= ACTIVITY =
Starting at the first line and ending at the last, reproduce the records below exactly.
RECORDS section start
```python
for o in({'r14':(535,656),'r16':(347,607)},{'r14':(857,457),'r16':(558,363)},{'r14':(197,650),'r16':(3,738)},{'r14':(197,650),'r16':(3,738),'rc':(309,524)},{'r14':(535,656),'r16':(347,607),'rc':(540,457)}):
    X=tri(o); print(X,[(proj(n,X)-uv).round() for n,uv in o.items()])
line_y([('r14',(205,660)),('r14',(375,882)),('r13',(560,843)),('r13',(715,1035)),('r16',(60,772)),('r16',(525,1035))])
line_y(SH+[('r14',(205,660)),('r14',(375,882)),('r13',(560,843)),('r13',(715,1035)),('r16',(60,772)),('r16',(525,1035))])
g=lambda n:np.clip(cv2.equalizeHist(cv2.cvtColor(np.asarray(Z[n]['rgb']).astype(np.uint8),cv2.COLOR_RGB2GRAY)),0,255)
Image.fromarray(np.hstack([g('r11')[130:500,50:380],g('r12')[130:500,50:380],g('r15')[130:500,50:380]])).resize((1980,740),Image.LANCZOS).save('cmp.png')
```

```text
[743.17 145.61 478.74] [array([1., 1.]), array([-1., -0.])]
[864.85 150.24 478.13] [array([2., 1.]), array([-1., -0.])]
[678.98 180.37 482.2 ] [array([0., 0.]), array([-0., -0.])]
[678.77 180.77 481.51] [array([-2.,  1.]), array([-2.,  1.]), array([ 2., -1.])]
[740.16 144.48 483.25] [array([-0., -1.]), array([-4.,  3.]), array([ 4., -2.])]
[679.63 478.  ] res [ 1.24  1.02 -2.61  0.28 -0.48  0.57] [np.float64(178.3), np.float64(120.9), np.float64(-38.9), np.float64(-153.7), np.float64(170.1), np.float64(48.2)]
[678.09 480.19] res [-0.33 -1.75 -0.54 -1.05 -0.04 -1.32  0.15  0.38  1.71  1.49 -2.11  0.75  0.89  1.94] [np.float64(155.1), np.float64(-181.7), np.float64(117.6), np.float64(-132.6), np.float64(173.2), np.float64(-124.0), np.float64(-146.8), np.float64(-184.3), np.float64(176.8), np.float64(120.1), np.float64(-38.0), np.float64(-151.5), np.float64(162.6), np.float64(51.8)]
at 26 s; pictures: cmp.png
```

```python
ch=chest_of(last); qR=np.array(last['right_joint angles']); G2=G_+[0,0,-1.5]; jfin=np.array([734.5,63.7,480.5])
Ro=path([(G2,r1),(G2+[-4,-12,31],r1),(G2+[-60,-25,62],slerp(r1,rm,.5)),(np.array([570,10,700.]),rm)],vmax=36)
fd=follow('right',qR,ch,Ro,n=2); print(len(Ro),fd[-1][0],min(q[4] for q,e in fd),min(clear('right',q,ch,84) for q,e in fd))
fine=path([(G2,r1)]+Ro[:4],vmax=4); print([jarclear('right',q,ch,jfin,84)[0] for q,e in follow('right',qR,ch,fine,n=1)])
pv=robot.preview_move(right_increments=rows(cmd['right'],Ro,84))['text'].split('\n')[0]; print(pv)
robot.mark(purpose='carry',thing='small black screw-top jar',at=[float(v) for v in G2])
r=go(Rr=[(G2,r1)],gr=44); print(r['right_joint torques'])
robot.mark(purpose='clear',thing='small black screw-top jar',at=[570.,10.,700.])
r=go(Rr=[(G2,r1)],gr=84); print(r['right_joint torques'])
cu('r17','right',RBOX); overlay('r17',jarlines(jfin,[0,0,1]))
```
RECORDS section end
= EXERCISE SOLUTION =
```python
for o in({'r14':(535,656),'r16':(347,607)},{'r14':(857,457),'r16':(558,363)},{'r14':(197,650),'r16':(3,738)},{'r14':(197,650),'r16':(3,738),'rc':(309,524)},{'r14':(535,656),'r16':(347,607),'rc':(540,457)}):
    X=tri(o); print(X,[(proj(n,X)-uv).round() for n,uv in o.items()])
line_y([('r14',(205,660)),('r14',(375,882)),('r13',(560,843)),('r13',(715,1035)),('r16',(60,772)),('r16',(525,1035))])
line_y(SH+[('r14',(205,660)),('r14',(375,882)),('r13',(560,843)),('r13',(715,1035)),('r16',(60,772)),('r16',(525,1035))])
g=lambda n:np.clip(cv2.equalizeHist(cv2.cvtColor(np.asarray(Z[n]['rgb']).astype(np.uint8),cv2.COLOR_RGB2GRAY)),0,255)
Image.fromarray(np.hstack([g('r11')[130:500,50:380],g('r12')[130:500,50:380],g('r15')[130:500,50:380]])).resize((1980,740),Image.LANCZOS).save('cmp.png')
```

```text
[743.17 145.61 478.74] [array([1., 1.]), array([-1., -0.])]
[864.85 150.24 478.13] [array([2., 1.]), array([-1., -0.])]
[678.98 180.37 482.2 ] [array([0., 0.]), array([-0., -0.])]
[678.77 180.77 481.51] [array([-2.,  1.]), array([-2.,  1.]), array([ 2., -1.])]
[740.16 144.48 483.25] [array([-0., -1.]), array([-4.,  3.]), array([ 4., -2.])]
[679.63 478.  ] res [ 1.24  1.02 -2.61  0.28 -0.48  0.57] [np.float64(178.3), np.float64(120.9), np.float64(-38.9), np.float64(-153.7), np.float64(170.1), np.float64(48.2)]
[678.09 480.19] res [-0.33 -1.75 -0.54 -1.05 -0.04 -1.32  0.15  0.38  1.71  1.49 -2.11  0.75  0.89  1.94] [np.float64(155.1), np.float64(-181.7), np.float64(117.6), np.float64(-132.6), np.float64(173.2), np.float64(-124.0), np.float64(-146.8), np.float64(-184.3), np.float64(176.8), np.float64(120.1), np.float64(-38.0), np.float64(-151.5), np.float64(162.6), np.float64(51.8)]
at 26 s; pictures: cmp.png
```

```python
ch=chest_of(last); qR=np.array(last['right_joint angles']); G2=G_+[0,0,-1.5]; jfin=np.array([734.5,63.7,480.5])
Ro=path([(G2,r1),(G2+[-4,-12,31],r1),(G2+[-60,-25,62],slerp(r1,rm,.5)),(np.array([570,10,700.]),rm)],vmax=36)
fd=follow('right',qR,ch,Ro,n=2); print(len(Ro),fd[-1][0],min(q[4] for q,e in fd),min(clear('right',q,ch,84) for q,e in fd))
fine=path([(G2,r1)]+Ro[:4],vmax=4); print([jarclear('right',q,ch,jfin,84)[0] for q,e in follow('right',qR,ch,fine,n=1)])
pv=robot.preview_move(right_increments=rows(cmd['right'],Ro,84))['text'].split('\n')[0]; print(pv)
robot.mark(purpose='carry',thing='small black screw-top jar',at=[float(v) for v in G2])
r=go(Rr=[(G2,r1)],gr=44); print(r['right_joint torques'])
robot.mark(purpose='clear',thing='small black screw-top jar',at=[570.,10.,700.])
r=go(Rr=[(G2,r1)],gr=84); print(r['right_joint torques'])
cu('r17','right',RBOX); overlay('r17',jarlines(jfin,[0,0,1]))
```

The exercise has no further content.